When courts can not place parties wholly in statu quo, they are not thereby precluded from granting relief against fraud. They may proceed to do so as nearly as possible, and make compensation. It would disclose a very gross inadequacy in our system of remedial justice if, in this case, taking the bill as true, Jacks could continue to enjoy the fruits of a transaction by which, with full notice of her rights, he had acquired almost the whole estate of an infant for a consideration so grossly inadequate. He should answer the bill, and may, by leave of the court below, under sec. 4571, Gantt’s Dig., bring in all parties necessary to his protection with regard to the subject-matter of the litigation.
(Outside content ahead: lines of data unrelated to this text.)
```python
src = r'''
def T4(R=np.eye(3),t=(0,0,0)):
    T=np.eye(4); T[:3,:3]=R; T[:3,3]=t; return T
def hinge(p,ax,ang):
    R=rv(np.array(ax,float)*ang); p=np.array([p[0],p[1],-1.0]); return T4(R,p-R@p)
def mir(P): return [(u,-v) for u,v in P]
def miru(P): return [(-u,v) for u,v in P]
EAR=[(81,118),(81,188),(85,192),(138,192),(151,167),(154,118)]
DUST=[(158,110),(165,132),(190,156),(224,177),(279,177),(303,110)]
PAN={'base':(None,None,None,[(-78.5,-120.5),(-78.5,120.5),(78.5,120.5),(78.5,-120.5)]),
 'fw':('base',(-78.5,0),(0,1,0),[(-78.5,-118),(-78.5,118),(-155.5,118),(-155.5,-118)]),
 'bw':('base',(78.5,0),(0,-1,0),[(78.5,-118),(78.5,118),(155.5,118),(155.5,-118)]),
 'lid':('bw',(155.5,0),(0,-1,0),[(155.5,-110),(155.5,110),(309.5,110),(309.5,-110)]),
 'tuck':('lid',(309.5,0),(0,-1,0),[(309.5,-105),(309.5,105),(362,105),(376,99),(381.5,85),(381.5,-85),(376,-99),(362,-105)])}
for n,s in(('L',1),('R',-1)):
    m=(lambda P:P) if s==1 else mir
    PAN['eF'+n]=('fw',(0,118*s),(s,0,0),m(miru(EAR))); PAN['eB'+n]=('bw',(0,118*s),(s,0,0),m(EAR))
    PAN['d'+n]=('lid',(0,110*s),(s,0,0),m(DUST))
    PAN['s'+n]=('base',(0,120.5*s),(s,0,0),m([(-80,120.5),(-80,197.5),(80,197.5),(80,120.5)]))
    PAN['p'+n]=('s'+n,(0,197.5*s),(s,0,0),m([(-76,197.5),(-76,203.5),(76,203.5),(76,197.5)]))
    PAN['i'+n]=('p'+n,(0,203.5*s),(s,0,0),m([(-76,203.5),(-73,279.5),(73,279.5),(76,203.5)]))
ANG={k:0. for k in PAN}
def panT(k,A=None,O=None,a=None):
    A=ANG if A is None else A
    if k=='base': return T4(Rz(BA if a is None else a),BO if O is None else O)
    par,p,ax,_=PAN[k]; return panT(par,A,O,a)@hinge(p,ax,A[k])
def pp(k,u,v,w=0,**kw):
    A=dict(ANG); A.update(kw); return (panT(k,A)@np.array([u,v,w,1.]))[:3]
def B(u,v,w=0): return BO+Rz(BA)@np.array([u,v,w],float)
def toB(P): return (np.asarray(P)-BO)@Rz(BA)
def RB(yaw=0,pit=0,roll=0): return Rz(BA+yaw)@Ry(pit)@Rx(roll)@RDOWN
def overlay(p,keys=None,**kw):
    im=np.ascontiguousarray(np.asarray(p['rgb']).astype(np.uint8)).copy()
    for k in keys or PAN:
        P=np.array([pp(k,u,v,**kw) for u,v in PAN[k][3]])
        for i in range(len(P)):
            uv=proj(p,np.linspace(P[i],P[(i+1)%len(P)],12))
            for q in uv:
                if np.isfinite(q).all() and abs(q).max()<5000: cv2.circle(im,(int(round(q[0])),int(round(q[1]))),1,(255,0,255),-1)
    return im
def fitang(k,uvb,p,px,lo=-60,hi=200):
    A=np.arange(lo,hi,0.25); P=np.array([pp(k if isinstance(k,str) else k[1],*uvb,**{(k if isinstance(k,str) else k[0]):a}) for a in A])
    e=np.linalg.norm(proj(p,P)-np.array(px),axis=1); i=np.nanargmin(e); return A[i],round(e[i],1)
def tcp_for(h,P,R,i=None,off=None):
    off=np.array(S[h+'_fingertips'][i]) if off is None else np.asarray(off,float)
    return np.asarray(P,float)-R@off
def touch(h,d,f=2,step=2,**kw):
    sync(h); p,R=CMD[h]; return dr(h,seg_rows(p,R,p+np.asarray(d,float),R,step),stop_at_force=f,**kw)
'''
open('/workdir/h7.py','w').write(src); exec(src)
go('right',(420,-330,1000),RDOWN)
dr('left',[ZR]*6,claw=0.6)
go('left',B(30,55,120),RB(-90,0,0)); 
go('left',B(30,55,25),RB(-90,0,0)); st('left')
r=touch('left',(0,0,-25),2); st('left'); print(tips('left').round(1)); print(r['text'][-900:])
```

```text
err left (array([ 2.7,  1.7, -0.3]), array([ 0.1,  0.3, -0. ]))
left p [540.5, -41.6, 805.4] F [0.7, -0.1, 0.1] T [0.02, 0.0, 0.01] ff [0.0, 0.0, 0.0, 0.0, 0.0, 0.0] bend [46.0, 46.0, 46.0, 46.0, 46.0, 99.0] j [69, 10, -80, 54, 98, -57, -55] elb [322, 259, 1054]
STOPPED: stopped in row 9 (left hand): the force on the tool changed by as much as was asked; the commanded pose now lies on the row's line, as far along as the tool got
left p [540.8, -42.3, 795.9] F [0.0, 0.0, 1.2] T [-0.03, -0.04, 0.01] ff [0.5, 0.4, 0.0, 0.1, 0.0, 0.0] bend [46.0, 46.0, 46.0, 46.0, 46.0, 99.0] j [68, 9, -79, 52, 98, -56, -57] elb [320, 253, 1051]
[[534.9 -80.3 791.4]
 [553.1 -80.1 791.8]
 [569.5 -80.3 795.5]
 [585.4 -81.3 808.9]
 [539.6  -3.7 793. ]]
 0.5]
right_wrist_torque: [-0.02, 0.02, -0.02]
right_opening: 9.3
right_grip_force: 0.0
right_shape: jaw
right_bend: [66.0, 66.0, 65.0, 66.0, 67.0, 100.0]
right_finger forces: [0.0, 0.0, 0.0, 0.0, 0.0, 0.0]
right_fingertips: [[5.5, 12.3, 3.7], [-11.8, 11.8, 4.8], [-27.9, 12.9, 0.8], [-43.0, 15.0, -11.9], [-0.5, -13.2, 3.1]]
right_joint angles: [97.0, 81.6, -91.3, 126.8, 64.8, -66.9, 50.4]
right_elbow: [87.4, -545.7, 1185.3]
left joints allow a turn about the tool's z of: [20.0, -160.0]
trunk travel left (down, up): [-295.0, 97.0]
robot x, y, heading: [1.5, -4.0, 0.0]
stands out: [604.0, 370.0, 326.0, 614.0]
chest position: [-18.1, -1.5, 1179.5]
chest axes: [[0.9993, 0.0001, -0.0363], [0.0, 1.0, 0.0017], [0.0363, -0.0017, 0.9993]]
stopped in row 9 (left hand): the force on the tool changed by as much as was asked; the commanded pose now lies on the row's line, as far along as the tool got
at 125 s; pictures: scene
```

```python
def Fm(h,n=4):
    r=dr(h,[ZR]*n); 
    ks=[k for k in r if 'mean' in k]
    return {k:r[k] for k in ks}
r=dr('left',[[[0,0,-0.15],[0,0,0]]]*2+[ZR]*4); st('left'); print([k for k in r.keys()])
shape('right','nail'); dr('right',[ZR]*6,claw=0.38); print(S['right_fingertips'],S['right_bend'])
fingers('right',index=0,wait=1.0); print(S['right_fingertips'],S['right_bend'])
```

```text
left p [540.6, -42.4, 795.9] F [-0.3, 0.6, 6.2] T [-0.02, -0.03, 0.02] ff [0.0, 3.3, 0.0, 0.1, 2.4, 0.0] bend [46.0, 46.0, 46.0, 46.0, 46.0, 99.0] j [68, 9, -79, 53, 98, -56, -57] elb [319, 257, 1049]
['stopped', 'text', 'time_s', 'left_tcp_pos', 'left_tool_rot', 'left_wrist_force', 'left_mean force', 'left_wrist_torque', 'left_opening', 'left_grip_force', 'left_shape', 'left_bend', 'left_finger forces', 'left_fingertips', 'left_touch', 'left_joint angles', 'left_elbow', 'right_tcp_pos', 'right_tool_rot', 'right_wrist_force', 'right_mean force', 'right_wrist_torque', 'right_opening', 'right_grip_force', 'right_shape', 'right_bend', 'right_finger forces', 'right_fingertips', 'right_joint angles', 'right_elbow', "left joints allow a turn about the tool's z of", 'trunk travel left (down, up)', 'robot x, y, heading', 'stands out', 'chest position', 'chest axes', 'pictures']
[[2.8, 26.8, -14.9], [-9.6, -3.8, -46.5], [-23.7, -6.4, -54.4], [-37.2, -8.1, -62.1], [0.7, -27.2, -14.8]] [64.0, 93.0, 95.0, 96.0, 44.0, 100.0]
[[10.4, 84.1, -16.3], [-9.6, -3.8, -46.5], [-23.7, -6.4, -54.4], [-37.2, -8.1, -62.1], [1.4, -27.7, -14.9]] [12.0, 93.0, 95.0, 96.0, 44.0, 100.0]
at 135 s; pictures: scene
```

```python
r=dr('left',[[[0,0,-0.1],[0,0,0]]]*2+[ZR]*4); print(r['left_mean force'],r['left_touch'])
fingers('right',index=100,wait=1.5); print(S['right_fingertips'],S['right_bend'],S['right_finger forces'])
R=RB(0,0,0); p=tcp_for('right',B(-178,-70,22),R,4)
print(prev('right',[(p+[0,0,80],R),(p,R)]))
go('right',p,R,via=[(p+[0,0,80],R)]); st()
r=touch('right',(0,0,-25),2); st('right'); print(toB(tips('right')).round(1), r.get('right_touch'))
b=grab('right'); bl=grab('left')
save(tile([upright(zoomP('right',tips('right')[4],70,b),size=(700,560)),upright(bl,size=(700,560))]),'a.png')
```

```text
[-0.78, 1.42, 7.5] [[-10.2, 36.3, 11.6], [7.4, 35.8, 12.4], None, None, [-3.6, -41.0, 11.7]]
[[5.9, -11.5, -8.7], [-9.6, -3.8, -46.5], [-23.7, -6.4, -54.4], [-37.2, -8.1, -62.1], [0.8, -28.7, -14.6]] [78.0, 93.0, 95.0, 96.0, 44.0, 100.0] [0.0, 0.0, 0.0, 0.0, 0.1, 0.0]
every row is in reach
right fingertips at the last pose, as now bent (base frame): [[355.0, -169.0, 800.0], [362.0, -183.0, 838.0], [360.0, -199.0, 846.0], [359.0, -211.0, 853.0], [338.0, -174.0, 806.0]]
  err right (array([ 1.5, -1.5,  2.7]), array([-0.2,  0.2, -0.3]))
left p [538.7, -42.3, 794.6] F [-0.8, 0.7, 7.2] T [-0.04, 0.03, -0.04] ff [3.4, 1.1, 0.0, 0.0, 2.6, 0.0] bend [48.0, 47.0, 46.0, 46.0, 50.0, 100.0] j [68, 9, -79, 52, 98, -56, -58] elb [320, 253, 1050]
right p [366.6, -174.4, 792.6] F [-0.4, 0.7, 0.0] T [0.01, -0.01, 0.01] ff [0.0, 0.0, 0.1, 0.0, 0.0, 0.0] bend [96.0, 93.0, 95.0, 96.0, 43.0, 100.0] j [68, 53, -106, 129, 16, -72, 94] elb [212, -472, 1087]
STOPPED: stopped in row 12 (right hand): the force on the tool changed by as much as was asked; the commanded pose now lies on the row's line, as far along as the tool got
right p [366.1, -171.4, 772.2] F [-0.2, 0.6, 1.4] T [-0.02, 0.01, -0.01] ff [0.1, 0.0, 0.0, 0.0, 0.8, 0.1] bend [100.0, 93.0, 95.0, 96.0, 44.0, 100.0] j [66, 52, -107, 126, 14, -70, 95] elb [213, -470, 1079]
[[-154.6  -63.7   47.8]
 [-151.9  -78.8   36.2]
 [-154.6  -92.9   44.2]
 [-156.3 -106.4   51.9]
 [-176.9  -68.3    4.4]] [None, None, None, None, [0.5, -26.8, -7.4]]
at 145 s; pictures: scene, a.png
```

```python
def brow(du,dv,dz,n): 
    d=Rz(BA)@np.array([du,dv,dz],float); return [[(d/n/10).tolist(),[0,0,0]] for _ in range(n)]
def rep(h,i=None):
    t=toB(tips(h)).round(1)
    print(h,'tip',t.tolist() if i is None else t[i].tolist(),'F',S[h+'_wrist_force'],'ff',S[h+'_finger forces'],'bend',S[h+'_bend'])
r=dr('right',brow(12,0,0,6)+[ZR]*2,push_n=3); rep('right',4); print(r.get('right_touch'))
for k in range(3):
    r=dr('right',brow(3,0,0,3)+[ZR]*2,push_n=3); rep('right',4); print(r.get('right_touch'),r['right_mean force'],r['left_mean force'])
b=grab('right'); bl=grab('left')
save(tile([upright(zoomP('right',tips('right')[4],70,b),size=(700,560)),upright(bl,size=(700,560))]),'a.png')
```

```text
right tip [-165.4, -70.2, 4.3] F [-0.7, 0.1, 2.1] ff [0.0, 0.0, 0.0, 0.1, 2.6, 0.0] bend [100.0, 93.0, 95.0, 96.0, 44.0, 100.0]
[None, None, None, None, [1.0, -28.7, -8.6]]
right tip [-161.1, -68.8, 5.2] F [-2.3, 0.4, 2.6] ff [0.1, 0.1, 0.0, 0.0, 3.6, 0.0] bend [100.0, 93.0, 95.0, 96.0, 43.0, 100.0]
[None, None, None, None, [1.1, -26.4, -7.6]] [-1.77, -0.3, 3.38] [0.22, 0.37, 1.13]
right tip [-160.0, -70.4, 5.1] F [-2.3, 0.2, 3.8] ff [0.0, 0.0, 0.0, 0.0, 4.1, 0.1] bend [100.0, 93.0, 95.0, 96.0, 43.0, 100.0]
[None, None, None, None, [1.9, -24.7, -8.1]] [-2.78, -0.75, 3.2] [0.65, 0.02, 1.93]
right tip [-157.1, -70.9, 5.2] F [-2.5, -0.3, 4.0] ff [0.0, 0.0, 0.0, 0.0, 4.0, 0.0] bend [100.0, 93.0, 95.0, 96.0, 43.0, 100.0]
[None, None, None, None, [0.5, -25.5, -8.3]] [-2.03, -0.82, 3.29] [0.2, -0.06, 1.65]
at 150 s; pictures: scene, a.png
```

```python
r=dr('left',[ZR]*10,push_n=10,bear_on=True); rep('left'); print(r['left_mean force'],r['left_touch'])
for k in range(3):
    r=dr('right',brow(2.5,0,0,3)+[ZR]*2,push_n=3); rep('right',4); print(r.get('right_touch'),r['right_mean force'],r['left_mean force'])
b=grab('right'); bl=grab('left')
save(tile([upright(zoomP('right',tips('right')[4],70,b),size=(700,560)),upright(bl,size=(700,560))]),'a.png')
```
The bill seems to concede the right of the father, under the laws of Kentucky, to forty per cent, of the proceeds of the Louisville sales. The subject-matter of the suit, in this view, is sixty per cent, of the fund which Jacks received from the guardian. It is not meant here to decide upon this point, nor is it necessary.
We think the Chancellor erred in sustaining the demurrer and dismissing the bill.
Let the decree be reversed and the cause be remanded, with instructions to the court below to overrule the demurrer, and for such proceedings as may be consistent with equity and this opinion.